We shipped what little we had kept to Germany by cargo boat. When I say little I mean 52 boxes, a small hand made shoe shelf and a secretaire desk and a rug that belonged to Susanne’s aunt. These last two items have traveled more than most people, having crossed both the Atlantic and the United States twice. U-Haul was our best friend, we made numerous trips to the store around the corner in Oakland Park to buy packing tape, bubble wrap, dish boxes, etc…

I gotta tell you, it was exhausting, at one point I didn’t think we would get everything ready in time to ship, nor would we get rid of all the stuff we were not taking with us in time. Can I say this?  “I’LL NEVER DO THAT AGAIN!” I am not as young as I used to be and this damn near killed me! But we did it and on Monday afternoon, April 27, around 6pm, the truck-with-no-name came and took our stuff away. Great right? Yes and no. We had only a few suitcases, my drum and the cats left. For once no stuff to look at. But on the other hand, where was our beloved stuff? On the truck-with-no-name, that’s where. Going to some warehouse, waiting to be loaded on some freighter, handled by lord-knows- who. Would we ever see it again, and the million dollar question, WHEN?
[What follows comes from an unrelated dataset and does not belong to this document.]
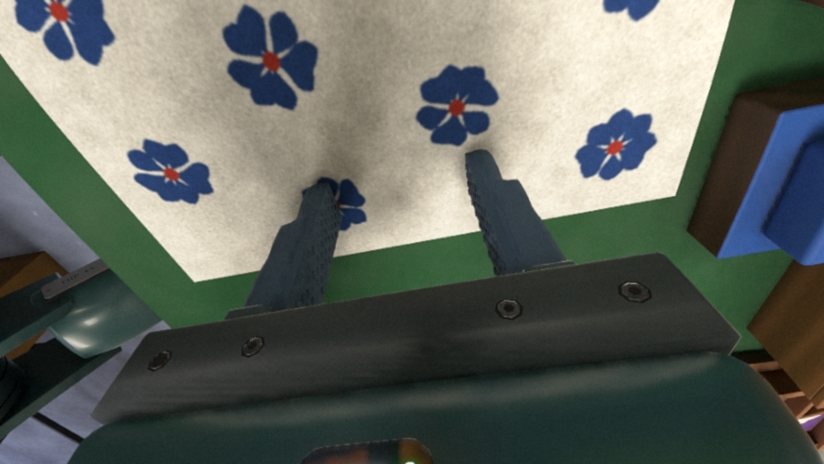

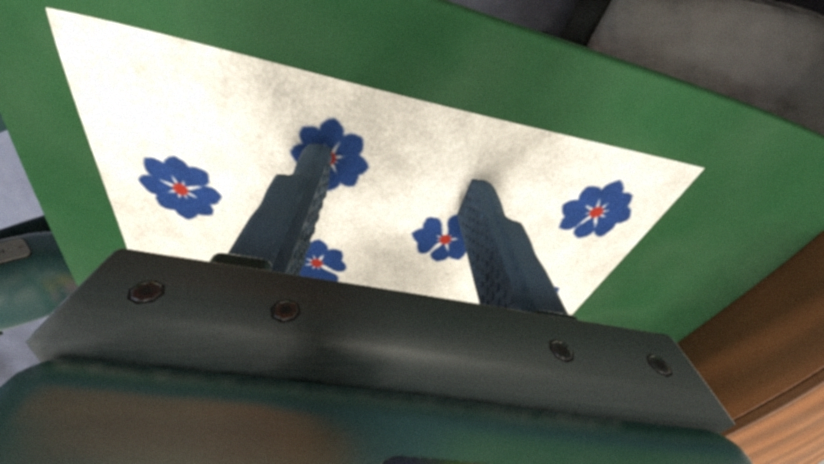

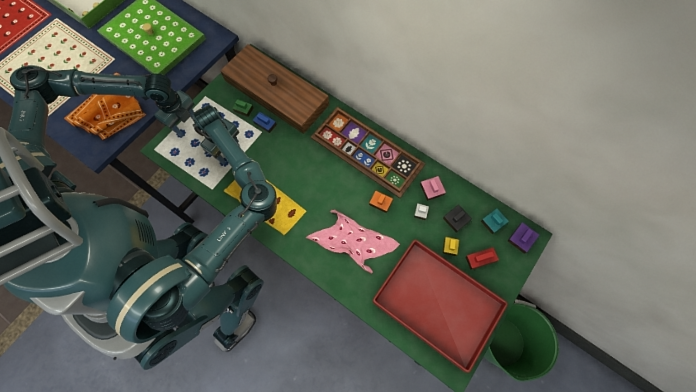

Well, I won’t keep you in suspense, our stuff made it okay. After a month and a half, a side trip to a North Carolina port and a week in Hamburg customs, our stuff arrived at our doorstep on June 11th. Susanne had to go through a lot of hoops proving that she was who she was and that she had actually lived in US for customs to release our stuff. That was scary. But in the end, everything arrived safely, nothing broken, all boxes accounted for. Both shipping companies, the US and the one we used here to get our stuff in Hamburg were excellent. I highly recommend both and will provide the names and links to their sites in the next post.

It was like Christmas again when we opened up the boxes. After a move like this, one tends to forget exactly what one packed and what one has gotten rid of. It is more than a pleasant surprise seeing something I was not sure I had kept. It was also nice to have more than a couple of pairs of jeans and a coat. It is not warm here. Someone told me it was summer, I don’t believe them. I’ll believe it when I see it!

So what have I learned from all of this? Too much stuff is not good. Susanne and I were being smothered by our own stuff. “Can’t throw that out, might need it one day”, “”I can just fix this up and yatta, yatta”, “I can’t throw that out, it belonged to my long dead…….”. Sooner or later one has to go through the STUFF one has accumulated throught out one’s life and say “DO I REALLY NEED THIS?”. I found the answer to be, no-probably not. I really don’t miss the stuff I have gotten rid of, hell I can’t even remember most of it. It’s  like getting rid of old baggage, I felt myself getting lighter, not being dragged down by material things. Life is better without a sea of STUFF. Plus I get to buy some new stuff! WOOOHOOO!